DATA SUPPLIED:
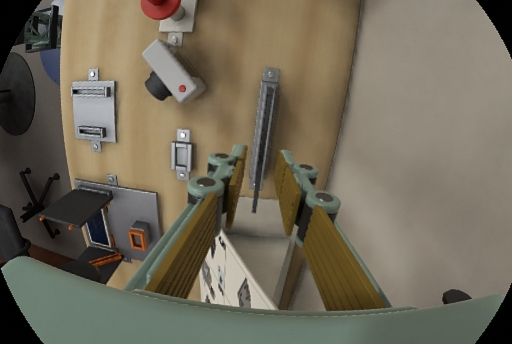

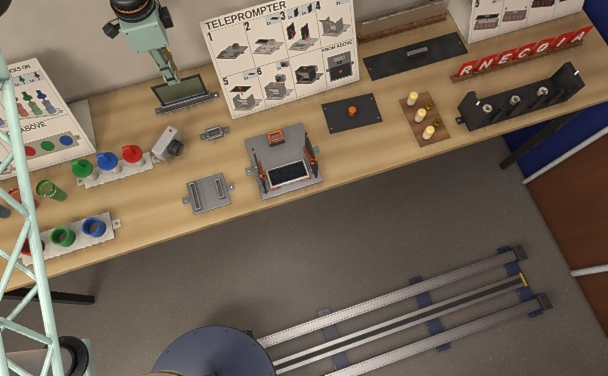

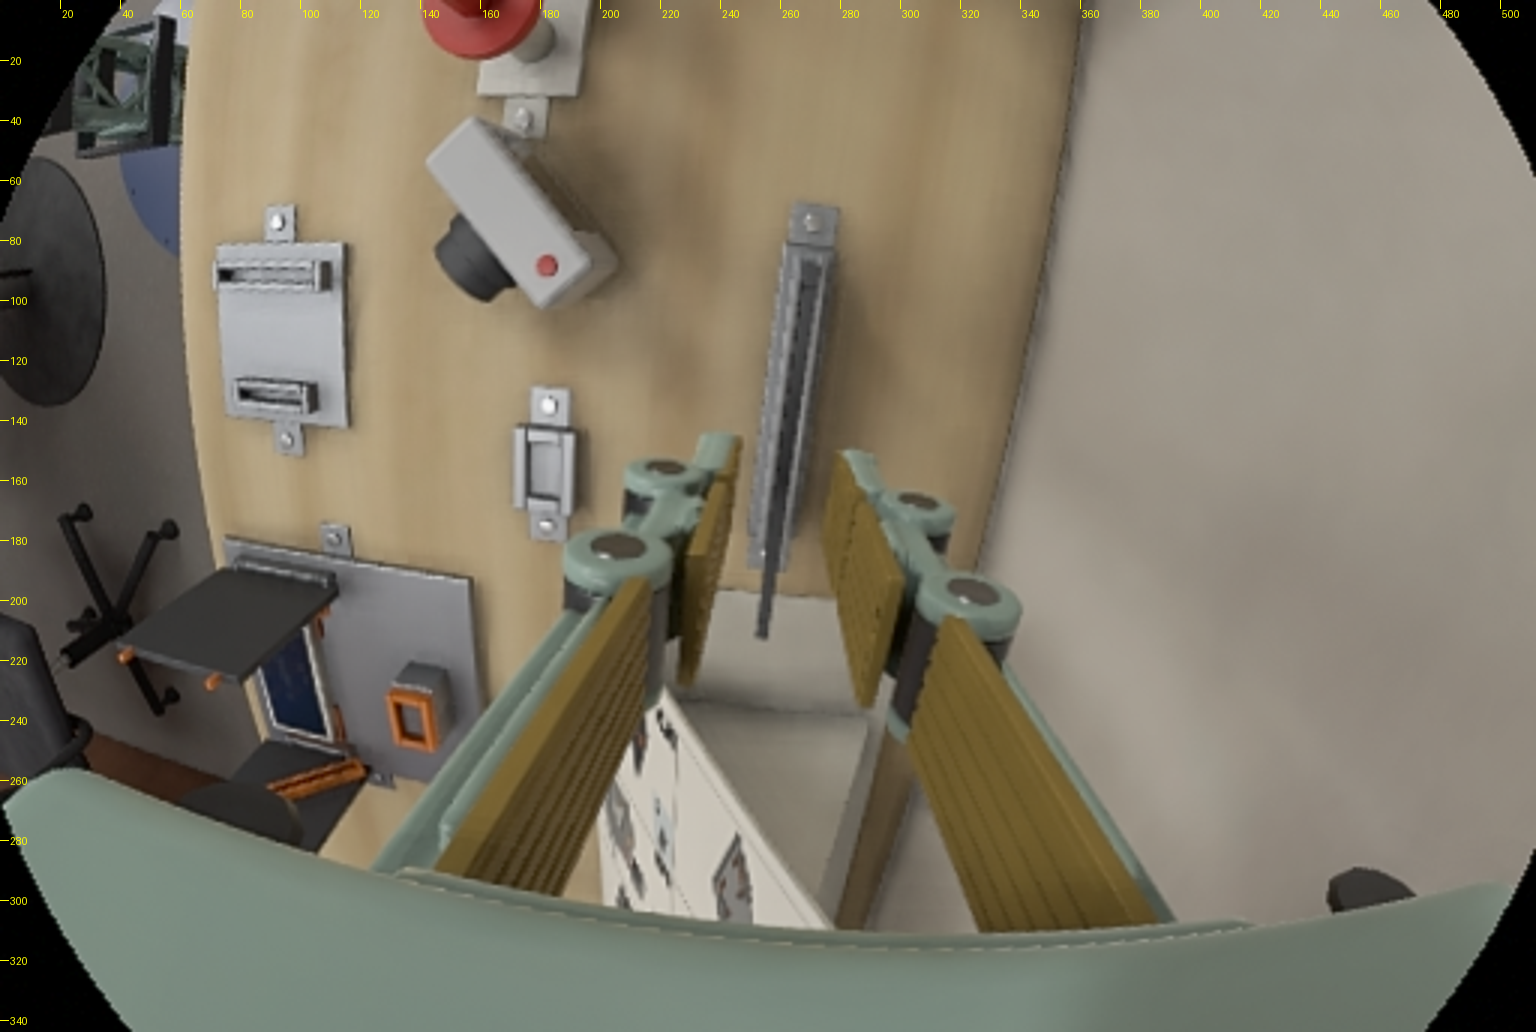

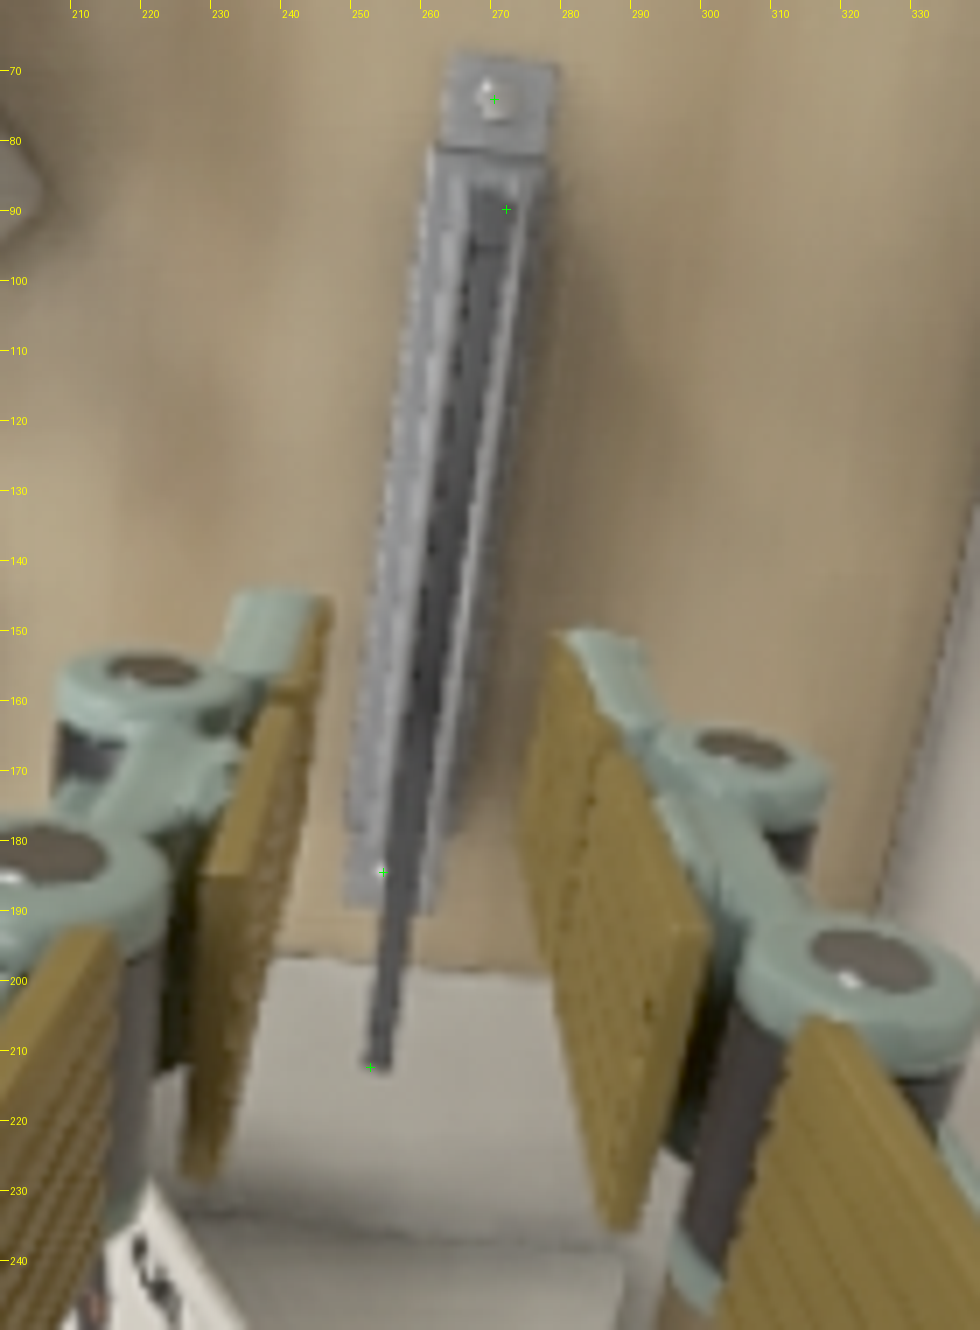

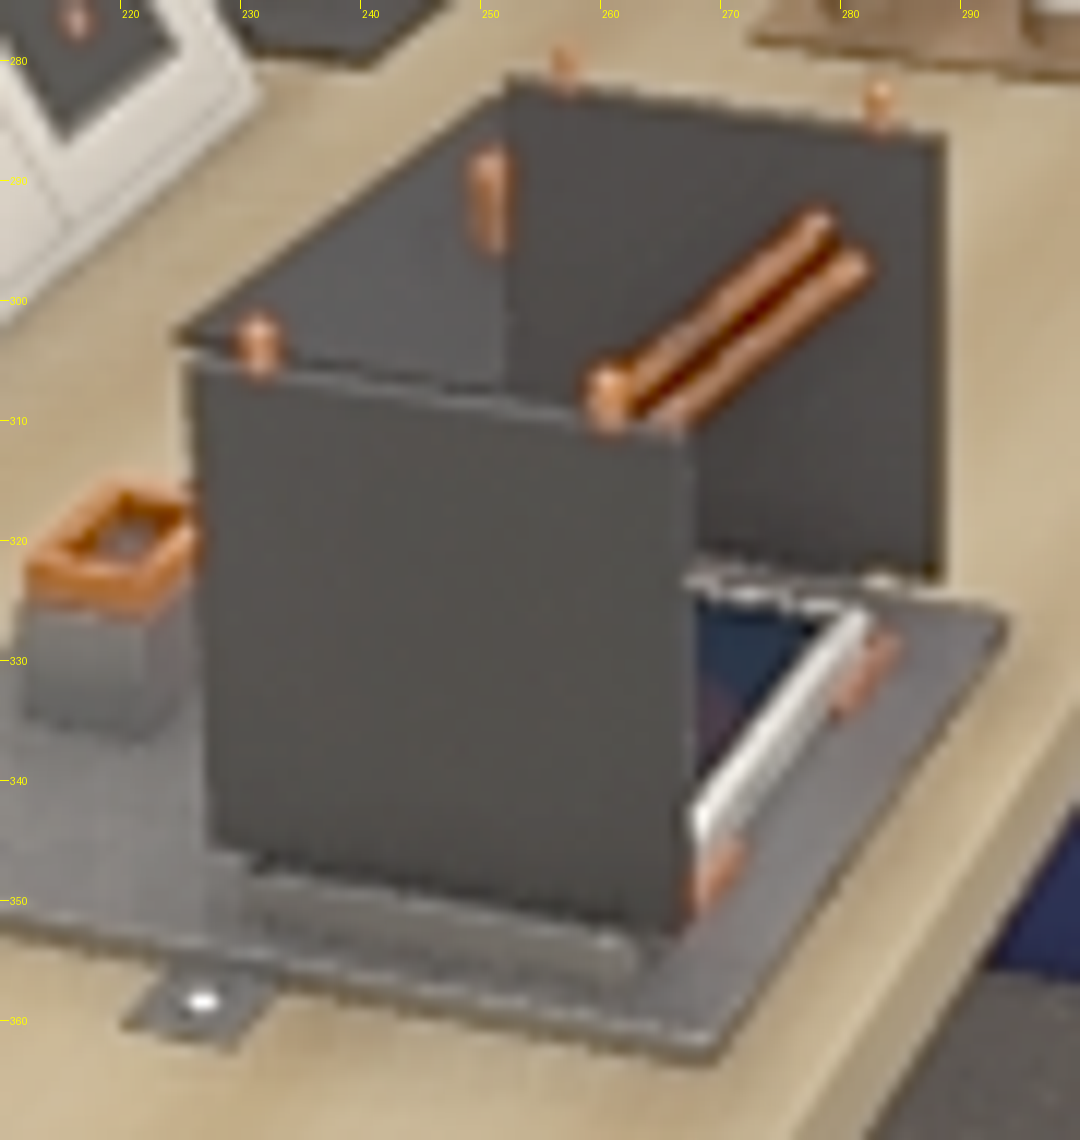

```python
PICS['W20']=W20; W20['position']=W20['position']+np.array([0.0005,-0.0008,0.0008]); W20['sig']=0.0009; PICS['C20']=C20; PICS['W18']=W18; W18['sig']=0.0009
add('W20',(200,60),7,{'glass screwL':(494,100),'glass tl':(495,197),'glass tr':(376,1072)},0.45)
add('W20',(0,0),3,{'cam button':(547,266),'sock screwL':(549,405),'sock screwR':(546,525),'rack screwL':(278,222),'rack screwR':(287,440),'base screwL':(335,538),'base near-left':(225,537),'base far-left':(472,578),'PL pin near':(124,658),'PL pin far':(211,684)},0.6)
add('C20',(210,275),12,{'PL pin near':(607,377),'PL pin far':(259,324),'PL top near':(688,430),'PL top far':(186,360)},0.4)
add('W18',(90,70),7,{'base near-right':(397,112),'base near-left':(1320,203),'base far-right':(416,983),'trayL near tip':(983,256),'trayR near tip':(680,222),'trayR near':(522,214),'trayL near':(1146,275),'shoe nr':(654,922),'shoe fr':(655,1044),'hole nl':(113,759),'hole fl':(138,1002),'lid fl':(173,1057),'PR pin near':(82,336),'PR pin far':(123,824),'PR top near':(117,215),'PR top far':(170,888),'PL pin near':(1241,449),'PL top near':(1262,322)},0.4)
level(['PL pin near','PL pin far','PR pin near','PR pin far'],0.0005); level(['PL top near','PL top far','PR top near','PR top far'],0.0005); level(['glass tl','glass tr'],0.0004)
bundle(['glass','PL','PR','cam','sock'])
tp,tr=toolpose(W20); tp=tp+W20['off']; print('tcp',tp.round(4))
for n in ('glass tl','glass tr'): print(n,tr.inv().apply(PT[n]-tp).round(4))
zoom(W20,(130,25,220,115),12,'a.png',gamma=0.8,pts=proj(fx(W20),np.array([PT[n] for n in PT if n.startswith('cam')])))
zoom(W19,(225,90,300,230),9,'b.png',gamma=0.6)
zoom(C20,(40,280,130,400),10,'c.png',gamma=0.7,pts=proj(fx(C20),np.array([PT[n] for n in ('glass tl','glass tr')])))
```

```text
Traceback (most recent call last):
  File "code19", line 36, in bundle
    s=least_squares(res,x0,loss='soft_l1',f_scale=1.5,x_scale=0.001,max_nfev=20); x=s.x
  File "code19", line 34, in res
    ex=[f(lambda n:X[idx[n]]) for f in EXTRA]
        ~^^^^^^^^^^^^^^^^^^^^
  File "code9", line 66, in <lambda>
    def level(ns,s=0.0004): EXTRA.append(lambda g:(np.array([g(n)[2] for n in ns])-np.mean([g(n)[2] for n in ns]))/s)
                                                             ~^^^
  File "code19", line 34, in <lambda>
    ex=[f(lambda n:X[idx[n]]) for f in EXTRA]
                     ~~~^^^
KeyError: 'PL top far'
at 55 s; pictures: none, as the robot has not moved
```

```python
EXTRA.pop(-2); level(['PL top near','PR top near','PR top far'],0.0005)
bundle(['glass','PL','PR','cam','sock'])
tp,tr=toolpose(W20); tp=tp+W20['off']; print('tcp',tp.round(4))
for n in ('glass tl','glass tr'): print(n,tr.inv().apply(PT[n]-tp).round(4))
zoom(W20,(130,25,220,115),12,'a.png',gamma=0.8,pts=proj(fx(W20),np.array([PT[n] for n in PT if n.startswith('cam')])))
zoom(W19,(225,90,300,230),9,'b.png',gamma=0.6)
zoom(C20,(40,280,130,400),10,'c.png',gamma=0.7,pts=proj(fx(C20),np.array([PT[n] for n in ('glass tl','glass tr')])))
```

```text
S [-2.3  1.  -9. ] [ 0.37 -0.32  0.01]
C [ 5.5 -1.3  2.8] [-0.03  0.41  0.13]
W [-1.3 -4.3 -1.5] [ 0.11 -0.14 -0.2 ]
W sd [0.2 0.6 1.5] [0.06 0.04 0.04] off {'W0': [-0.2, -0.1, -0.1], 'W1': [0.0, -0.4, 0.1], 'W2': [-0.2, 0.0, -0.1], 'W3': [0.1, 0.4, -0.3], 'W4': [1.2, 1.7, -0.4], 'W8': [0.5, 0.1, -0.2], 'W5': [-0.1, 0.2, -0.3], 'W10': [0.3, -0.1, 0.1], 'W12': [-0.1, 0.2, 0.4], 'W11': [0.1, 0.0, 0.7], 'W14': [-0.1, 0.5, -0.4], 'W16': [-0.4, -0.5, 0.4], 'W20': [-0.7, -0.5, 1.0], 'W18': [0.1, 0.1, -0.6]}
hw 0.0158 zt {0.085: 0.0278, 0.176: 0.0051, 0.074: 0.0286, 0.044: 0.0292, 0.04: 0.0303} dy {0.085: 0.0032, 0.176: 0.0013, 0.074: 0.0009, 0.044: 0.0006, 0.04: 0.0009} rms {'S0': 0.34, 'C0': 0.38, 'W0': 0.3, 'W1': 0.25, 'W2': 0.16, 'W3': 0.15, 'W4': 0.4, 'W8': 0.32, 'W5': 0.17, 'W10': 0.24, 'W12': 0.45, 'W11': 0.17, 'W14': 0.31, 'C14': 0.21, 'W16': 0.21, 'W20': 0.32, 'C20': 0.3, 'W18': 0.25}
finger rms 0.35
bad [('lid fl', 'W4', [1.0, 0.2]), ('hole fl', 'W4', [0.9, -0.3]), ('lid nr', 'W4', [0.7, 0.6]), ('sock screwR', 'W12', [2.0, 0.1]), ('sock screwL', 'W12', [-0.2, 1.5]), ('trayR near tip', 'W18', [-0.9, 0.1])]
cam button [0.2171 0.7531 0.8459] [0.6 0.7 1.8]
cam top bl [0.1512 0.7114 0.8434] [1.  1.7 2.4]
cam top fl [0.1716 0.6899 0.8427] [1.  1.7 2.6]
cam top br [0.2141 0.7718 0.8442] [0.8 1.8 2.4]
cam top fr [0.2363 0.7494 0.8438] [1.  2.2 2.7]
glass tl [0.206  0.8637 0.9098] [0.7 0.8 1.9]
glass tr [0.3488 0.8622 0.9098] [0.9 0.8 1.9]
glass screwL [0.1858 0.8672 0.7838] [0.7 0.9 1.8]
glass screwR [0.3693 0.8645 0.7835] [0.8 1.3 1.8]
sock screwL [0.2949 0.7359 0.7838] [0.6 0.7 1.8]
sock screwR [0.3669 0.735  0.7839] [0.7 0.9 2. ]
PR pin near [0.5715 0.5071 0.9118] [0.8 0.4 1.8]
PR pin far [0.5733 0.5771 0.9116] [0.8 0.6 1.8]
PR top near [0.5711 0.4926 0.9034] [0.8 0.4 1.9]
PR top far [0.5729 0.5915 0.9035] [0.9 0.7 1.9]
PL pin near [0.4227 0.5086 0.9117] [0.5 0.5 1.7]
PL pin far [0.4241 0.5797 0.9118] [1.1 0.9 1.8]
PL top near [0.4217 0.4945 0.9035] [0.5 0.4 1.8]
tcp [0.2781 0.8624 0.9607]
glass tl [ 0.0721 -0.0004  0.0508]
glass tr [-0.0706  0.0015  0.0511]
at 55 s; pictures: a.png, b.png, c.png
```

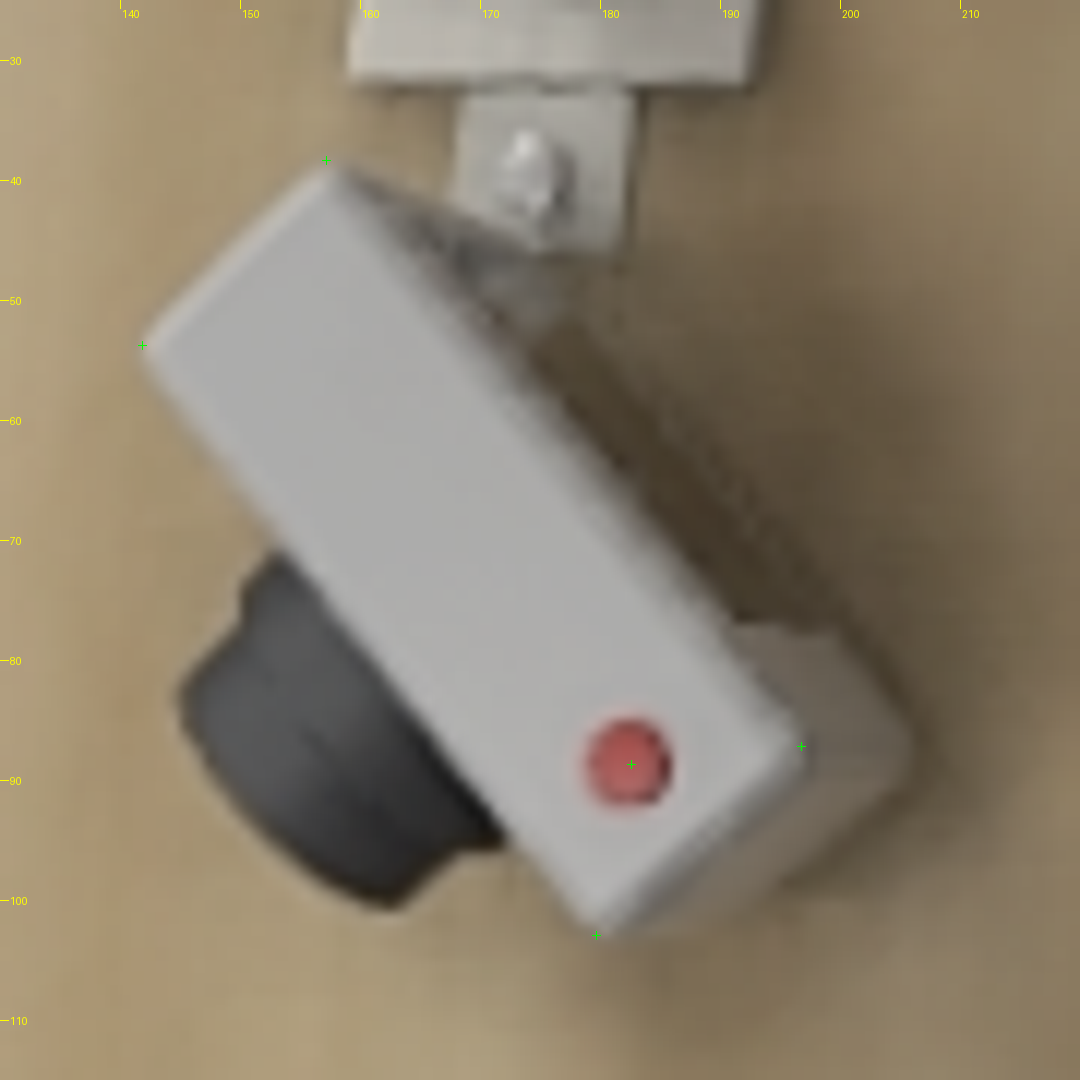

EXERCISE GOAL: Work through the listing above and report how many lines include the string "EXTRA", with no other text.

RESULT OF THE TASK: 4